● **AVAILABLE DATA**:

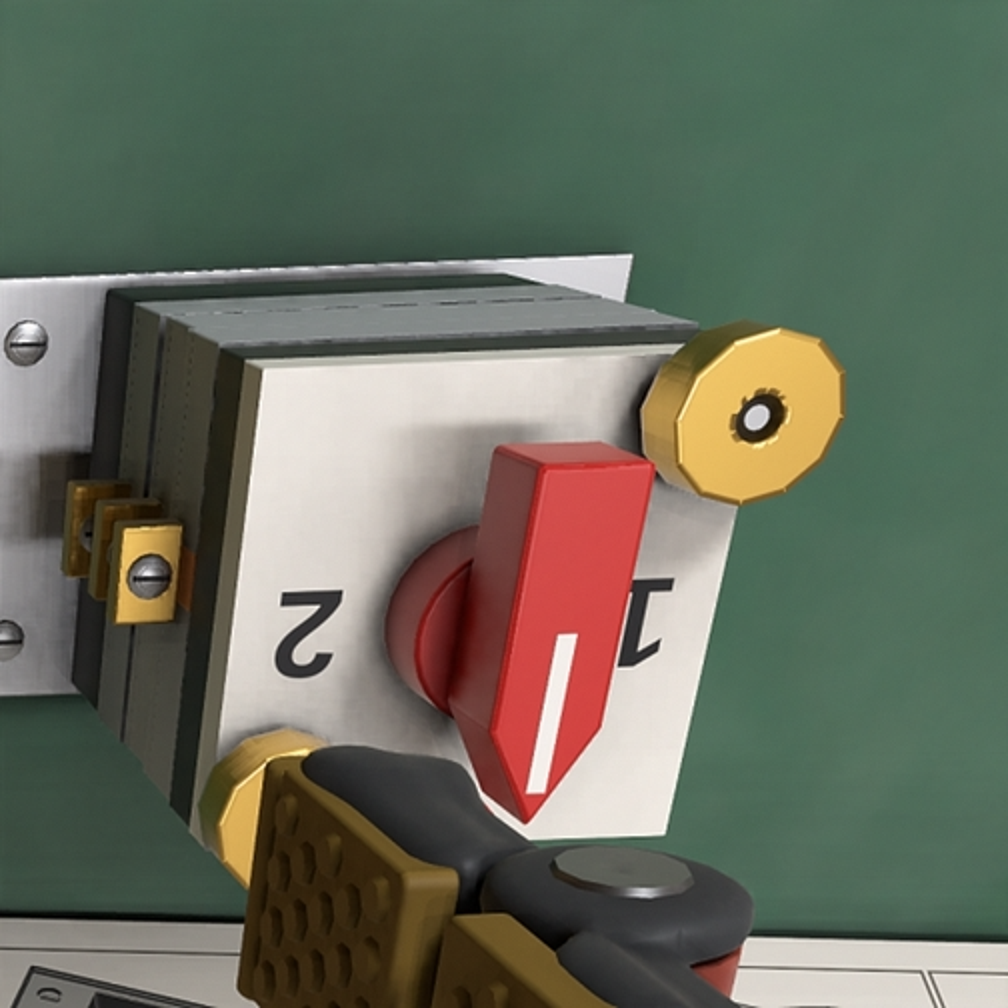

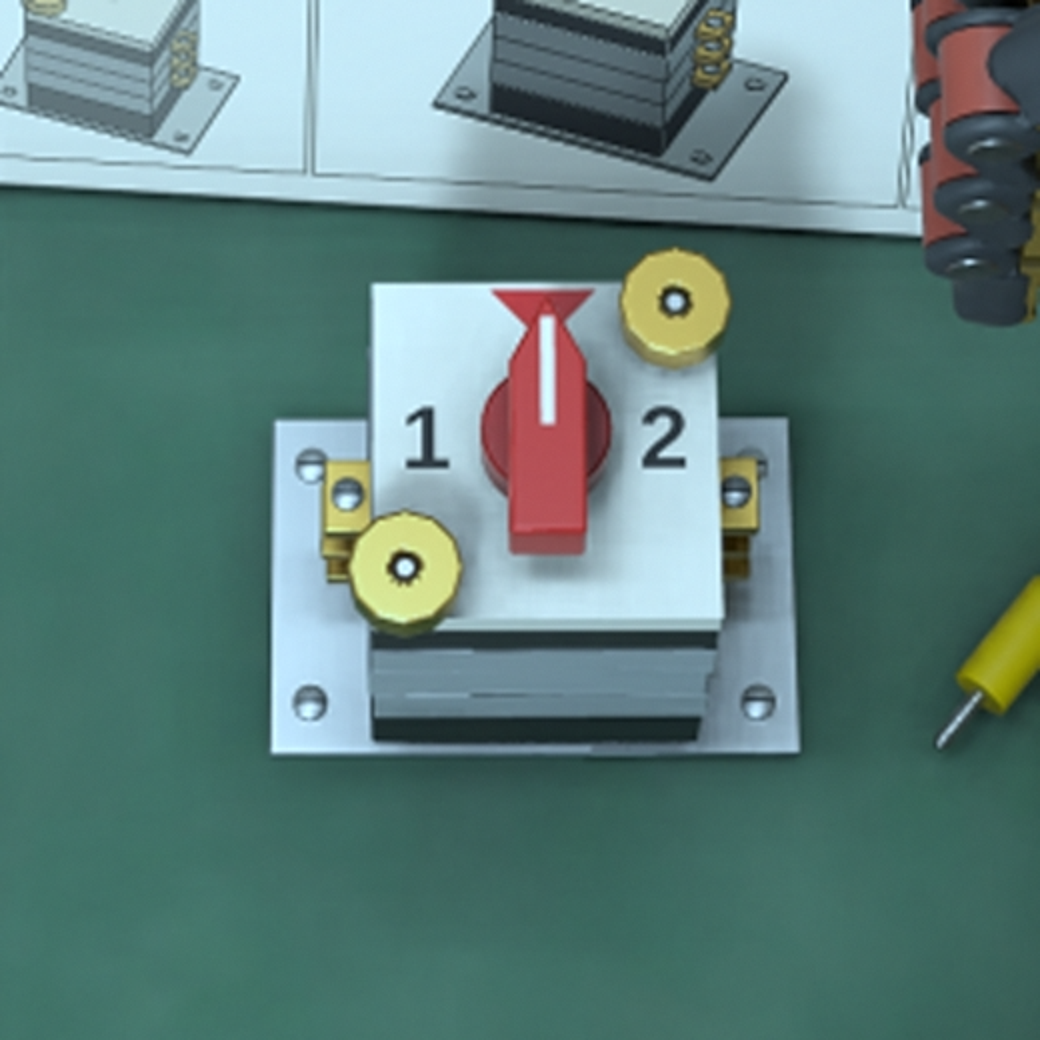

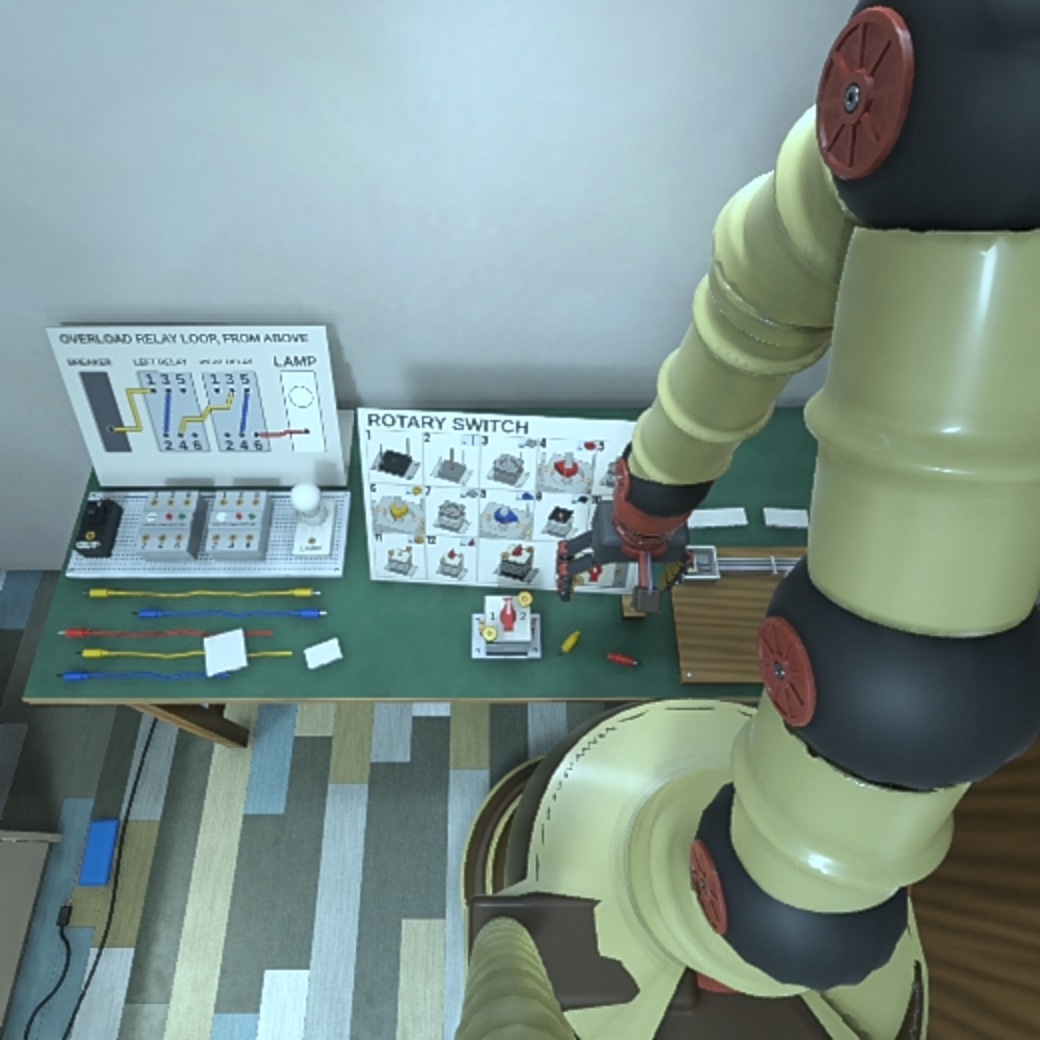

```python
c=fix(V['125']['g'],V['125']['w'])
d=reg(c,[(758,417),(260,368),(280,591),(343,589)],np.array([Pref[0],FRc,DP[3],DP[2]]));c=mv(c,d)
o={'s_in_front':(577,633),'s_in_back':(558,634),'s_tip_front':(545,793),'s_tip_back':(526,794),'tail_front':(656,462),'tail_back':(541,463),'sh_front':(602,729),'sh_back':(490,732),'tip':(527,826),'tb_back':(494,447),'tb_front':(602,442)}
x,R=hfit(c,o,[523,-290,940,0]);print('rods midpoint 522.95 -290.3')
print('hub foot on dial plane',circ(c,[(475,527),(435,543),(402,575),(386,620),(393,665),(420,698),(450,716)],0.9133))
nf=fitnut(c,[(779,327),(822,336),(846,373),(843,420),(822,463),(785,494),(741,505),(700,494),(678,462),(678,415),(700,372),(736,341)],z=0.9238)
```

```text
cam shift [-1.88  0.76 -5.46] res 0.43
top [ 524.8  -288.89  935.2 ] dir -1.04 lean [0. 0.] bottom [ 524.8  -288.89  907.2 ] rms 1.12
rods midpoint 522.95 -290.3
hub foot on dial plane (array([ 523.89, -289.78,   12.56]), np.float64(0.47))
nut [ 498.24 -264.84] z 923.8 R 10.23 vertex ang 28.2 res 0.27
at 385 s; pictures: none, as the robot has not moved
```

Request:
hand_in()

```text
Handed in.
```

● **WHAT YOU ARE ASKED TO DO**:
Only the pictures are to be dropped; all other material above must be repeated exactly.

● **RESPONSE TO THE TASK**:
```python
c=fix(V['125']['g'],V['125']['w'])
d=reg(c,[(758,417),(260,368),(280,591),(343,589)],np.array([Pref[0],FRc,DP[3],DP[2]]));c=mv(c,d)
o={'s_in_front':(577,633),'s_in_back':(558,634),'s_tip_front':(545,793),'s_tip_back':(526,794),'tail_front':(656,462),'tail_back':(541,463),'sh_front':(602,729),'sh_back':(490,732),'tip':(527,826),'tb_back':(494,447),'tb_front':(602,442)}
x,R=hfit(c,o,[523,-290,940,0]);print('rods midpoint 522.95 -290.3')
print('hub foot on dial plane',circ(c,[(475,527),(435,543),(402,575),(386,620),(393,665),(420,698),(450,716)],0.9133))
nf=fitnut(c,[(779,327),(822,336),(846,373),(843,420),(822,463),(785,494),(741,505),(700,494),(678,462),(678,415),(700,372),(736,341)],z=0.9238)
```

```text
cam shift [-1.88  0.76 -5.46] res 0.43
top [ 524.8  -288.89  935.2 ] dir -1.04 lean [0. 0.] bottom [ 524.8  -288.89  907.2 ] rms 1.12
rods midpoint 522.95 -290.3
hub foot on dial plane (array([ 523.89, -289.78,   12.56]), np.float64(0.47))
nut [ 498.24 -264.84] z 923.8 R 10.23 vertex ang 28.2 res 0.27
at 385 s; pictures: none, as the robot has not moved
```

Request:
hand_in()

```text
Handed in.
```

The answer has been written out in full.